Today’s Guest, Joey Coleman
For nearly two decades, Joey Coleman has been helping businesses and business owners turn their customers into lifelong raving fans by focusing on what happens after the sale. He approaches the world with systems thinking, realizing that the more systems a business has, the more freedom and nimbleness the organization gains.
Interview Takeaways:
1. Focus Inward for Growth
Instead of constantly chasing the next lead, established businesses should focus on retaining the customers they have already worked hard to win over, because the cost to acquire a new customer is far higher than the cost of keeping an existing one.
2. Retention is 3x Easier
The likelihood of converting a sale with an existing customer (60% to 70%) is three times greater than converting a cold prospect (averaging about 20%), meaning focusing on existing clients is a far more profitable use of resources.

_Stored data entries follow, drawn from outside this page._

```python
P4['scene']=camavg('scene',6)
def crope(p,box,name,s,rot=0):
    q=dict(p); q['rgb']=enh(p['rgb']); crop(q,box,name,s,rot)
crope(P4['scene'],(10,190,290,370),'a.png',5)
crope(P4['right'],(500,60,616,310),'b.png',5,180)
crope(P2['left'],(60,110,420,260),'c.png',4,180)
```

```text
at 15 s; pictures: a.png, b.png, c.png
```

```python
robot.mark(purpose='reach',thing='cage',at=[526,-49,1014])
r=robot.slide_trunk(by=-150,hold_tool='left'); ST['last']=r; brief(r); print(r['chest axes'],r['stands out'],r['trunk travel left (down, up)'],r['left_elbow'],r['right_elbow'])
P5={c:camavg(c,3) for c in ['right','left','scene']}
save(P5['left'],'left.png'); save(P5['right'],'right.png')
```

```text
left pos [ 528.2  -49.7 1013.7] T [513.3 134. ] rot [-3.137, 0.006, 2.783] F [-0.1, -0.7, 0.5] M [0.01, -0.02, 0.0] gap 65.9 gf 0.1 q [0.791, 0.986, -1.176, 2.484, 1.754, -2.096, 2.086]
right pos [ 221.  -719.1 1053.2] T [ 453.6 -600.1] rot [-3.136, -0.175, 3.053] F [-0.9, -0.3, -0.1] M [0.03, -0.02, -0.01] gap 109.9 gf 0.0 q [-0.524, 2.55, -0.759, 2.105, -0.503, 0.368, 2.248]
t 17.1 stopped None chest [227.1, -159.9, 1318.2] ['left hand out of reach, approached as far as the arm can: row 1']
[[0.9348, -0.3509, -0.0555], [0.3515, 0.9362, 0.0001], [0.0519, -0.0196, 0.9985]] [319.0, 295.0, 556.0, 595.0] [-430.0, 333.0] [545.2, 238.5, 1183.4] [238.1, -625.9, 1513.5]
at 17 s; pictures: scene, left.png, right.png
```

3. The 100-Day Decision Window
A significant percentage of new customers (20% to 70%) quit before their 100-day anniversary, but if you effectively manage the first 100 days of the relationship, that customer will likely stay for a minimum of five years.
4. Map the Customer Journey
Every business needs to map its customer journey to the 8 phases of relationship building to know where the customer is and what actions should happen next.
5. Systemize the Handover
Many businesses drop the ball during customer onboarding and the handover from the sales team to the operations team, which is a major point of friction that a robust system must address.
6. Emotion Drives Action
In each of the eight phases of the customer journey, you need to systematically meet the customer’s desired, unarticulated emotions with specific interactions, touch points, and deliverables.
7. Ask for Referrals After Achievement
To maximize referrals, you must wait to ask until after the customer has achieved the specific goal they had when they originally signed up, as asking too early will likely result in rejection.
8. AI Magnifies Existing Systems
Artificial Intelligence will not solve a systems-lacking business; it is a magnification tool that will only amplify the chaos and problems you already have. Systems and processes are the necessary programming for the machines.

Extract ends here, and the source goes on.